Intervention de Françoise Laborde

Délégation sénatoriale à la prospective — Réunion du 9 avril 2015 : 1ère réunion
Atelier de prospective : mieux prévenir et gérer les crises liées aux maladies infectieuses émergentes

Photo de Françoise LabordeFrançoise Laborde, journaliste, ancienne conseillère du CSA :

Je salue l'initiative d'aujourd'hui, avec le souhait que la réflexion se concrétise en action. Que nous puissions arriver à un call to action tel que le pratiquent les Américains ou, pour le dire plus simplement, à une boîte à outils qui fonctionne.

Pour moi, la question principale est : « Comment ne pas se laisser déborder par le numérique ? » En la matière, en effet, on trouve le pire, à l'image de ces sites qui cherchent à convertir les jeunes au djihad, comme le meilleur. Une autre question est : « À qui s'adresse-t-on ? » Pour la communauté scientifique, l'outil numérique est bien sûr fondamental car il permet un formidable partage des connaissances. À l'égard de l'opinion publique, est-ce le meilleur outil ? Je n'en suis pas sûre. Sur le net, la moindre idée avancée est réceptionnée par des milliers de personnes qui réagissent et polémiquent. Cela nous propulse très vite dans la théorie du complot et dans le mensonge. En outre, la politisation des opinions publiques peut très bien se retrouver à l'occasion d'une grande épidémie, qui serait concomitante avec une élection.

Je retiens de ce qui a été dit ce matin l'importance de réagir vite, mais avec souplesse, pour justement gagner la confiance de l'opinion, ce qui est fondamental. La confiance n'est pas le fruit du hasard, elle s'organise. Il faut travailler de concert, de façon interdisciplinaire et responsable.

L'intérêt du numérique n'est plus à démontrer, mais les médias plus anciens, comme la radio et la télévision, fonctionnent aussi très bien. Il faut communiquer en permanence. Une information peut être contredite l'instant d'après, comme nous l'avons vécu encore récemment, au moment du crash de l'avion de la compagnie Germanwings. Le fait de dissimuler est vain car tout finit par se savoir. En l'espèce, les porte-parole du Bureau d'enquêtes et d'analyses l'ont appris à leurs dépens après que le New York Times a sorti une information démentant leurs propos tenus lors d'une conférence de presse. Après tout, la langue de bois fait aussi partie de la communication. Tout le monde parle, y compris ceux qui en savent le moins. La plus grande transparence possible est donc de rigueur.

Il convient de garder en tête quelques fondamentaux et de faire passer des messages d'intérêt général adaptés au public visé. C'est ce que s'était efforcé de promouvoir le CSA lors de l'épidémie de chikungunya.

Les médias sont demandeurs d'information continue. Il faut « nourrir la bête » et désigner des experts pour aller sur les plateaux, sinon la parole est donnée à des personnes mal informées, ce qui peut provoquer beaucoup de dégâts. Cet aspect doit être contrôlé au moins autant que les réseaux sociaux. Les briefings quotidiens ne sont pas à négliger. Il n'est nul besoin d'opposer télévision sociale et télévision classique, qui relèvent d'un seul et même domaine : la communication.

J'ai écouté attentivement tout ce qui s'est dit ce matin en matière d'éducation. Peut-être pourrait-on réfléchir avec les écoles à la possibilité de faire des exercices de simulation, comme cela se pratique pour les accidents nucléaires dans les communes proches de certaines centrales ?

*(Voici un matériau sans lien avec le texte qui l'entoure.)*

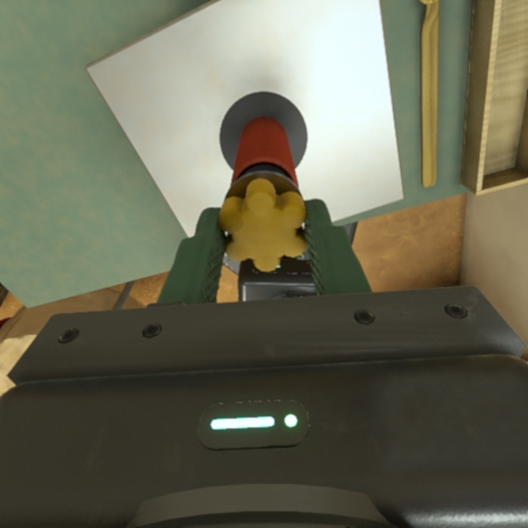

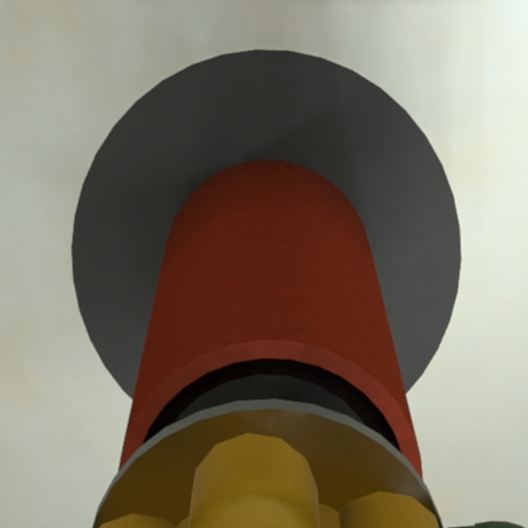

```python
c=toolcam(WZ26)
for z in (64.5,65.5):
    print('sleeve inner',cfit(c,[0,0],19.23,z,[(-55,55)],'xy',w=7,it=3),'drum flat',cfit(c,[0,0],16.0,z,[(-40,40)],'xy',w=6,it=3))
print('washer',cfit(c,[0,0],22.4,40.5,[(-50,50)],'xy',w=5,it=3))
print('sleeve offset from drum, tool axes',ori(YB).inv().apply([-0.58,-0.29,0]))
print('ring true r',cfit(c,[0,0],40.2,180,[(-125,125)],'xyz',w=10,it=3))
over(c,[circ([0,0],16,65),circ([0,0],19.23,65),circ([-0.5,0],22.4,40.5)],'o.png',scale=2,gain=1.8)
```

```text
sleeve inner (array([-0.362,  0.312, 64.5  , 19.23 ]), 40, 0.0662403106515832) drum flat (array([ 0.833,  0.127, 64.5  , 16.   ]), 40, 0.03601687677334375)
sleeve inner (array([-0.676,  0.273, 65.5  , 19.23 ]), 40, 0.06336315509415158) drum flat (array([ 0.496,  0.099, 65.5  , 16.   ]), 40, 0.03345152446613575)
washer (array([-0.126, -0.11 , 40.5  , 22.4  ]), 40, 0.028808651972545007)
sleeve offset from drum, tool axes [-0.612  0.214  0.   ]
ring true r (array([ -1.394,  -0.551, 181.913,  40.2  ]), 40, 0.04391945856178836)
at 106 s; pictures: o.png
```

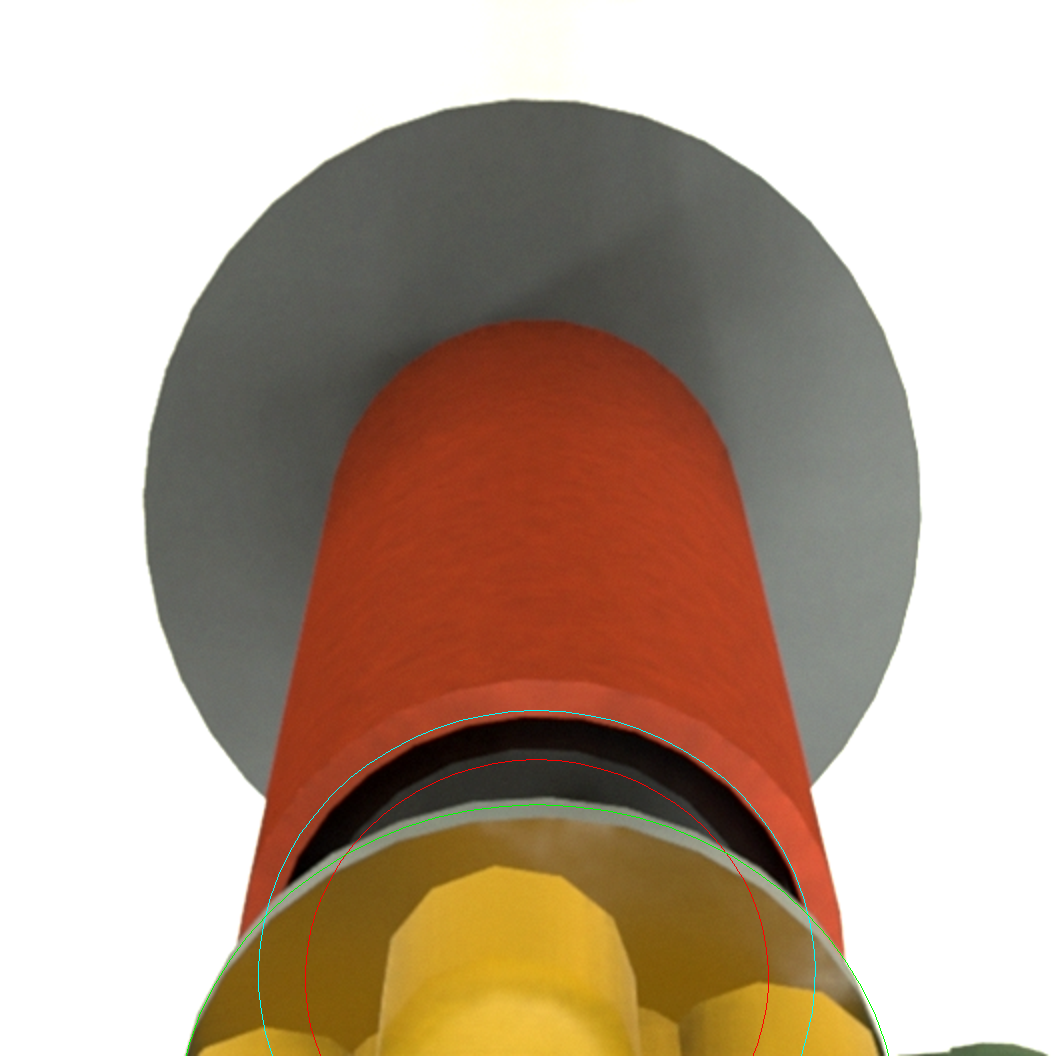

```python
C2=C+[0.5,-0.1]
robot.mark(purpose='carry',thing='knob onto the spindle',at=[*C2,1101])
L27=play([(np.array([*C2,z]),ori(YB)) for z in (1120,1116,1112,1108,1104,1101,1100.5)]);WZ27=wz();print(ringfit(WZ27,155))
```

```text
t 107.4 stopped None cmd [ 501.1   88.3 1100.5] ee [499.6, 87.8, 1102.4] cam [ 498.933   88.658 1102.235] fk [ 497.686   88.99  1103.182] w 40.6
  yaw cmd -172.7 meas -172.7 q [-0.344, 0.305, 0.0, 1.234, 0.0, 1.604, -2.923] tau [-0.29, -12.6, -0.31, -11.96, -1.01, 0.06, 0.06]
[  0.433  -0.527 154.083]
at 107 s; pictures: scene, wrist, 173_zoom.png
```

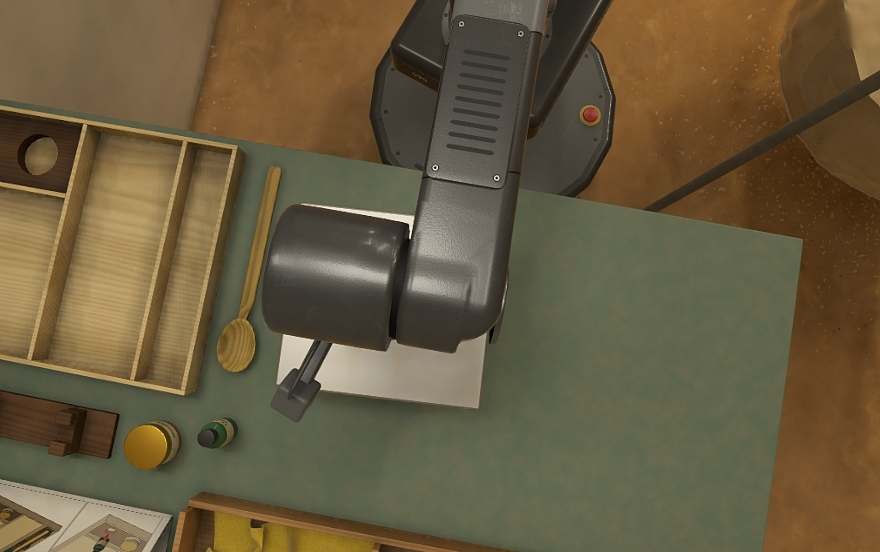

En termes de communication, l'atelier d'aujourd'hui offre une matière formidable pour créer les conditions d'une modélisation du système, afin d'identifier, en cas de problème, les actions urgentes : mise en place d'un numéro vert, ou diffusion d'un communiqué de presse, ou encore rencontre de quelques spécialistes en plateau, voire les trois en même temps. Il me semble utile de prévoir une procédure qui permette à chacun de connaître la marche à suivre. La diffusion de l'information est rapide, en France, ce qui est positif, mais elle ne doit pas non plus s'éparpiller.